Fred Arbinger

Personal information
- Full name: Alfred Arbinger
- Date of birth: 6 June 1957 (age 68)
- Place of birth: Aldersbach, West Germany
- Position: Midfielder

Youth career
- FC Alkofen
- 0000–1976: FC Vilshofen

Senior career*
- Years: Team / Apps / (Gls)
- 1976–1978: FC Bayern Munich II
- 1976–1979: FC Bayern Munich / 6 / (0)
- 1978–1980: Tennis Borussia Berlin / 51 / (5)
- 1980–1982: FC Vilshofen
- 1982–1983: FC Alkofen
- 1983–1985: SpVgg Plattling
- 1985–1986: SpVgg Deggendorf
- 1986–1989: FC Aunkirchen
- 1989–1990: SpVgg Osterhofen-Altenmarkt

Managerial career
- 1986–1989: FC Aunkirchen
- 1989–1990: SpVgg Osterhofen-Altenmarkt
- 1990–1991: FC Vilshofen
- 1991–1997: TSV Rotthalmünster
- 1997–1998: 1. FC Passau
- 1999–2001: SV Schalding-Heining
- 2002–2003: DJK-TSV Dietfurt
- 2006–2007: SV Wacker Burghausen
- 2008: SV Bad Füssing
- 2011–2013: SV Bad Füssing

= Fred Arbinger =

German footballer

Fred Arbinger (born 6 June 1957) is a former German footballer.

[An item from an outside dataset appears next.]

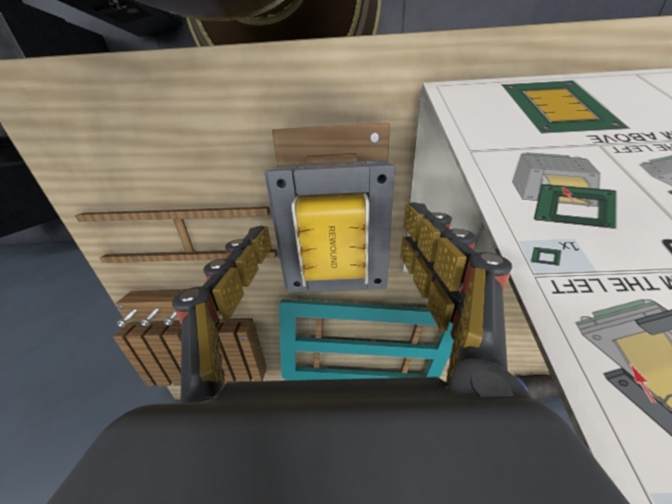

Arbinger was born in Aldersbach. He began his career playing amateur football in his native Bavaria, before being signed by FC Bayern Munich in 1976. He had the misfortune to make his debut in Bayern's record league defeat, a 7–0 home loss against FC Schalke 04. He made nine more appearances in his first season, most notably a substitute appearance in the second leg of the Intercontinental Cup. He didn't play at all the following season, though, and left for Tennis Borussia Berlin in 1978. After two seasons in Berlin he returned to the Bavarian amateur leagues, initially as a player and later as a coach. He served as a youth coach with SV Wacker Burghausen from 2003 to 2007, and had a brief spell as the club's caretaker manager.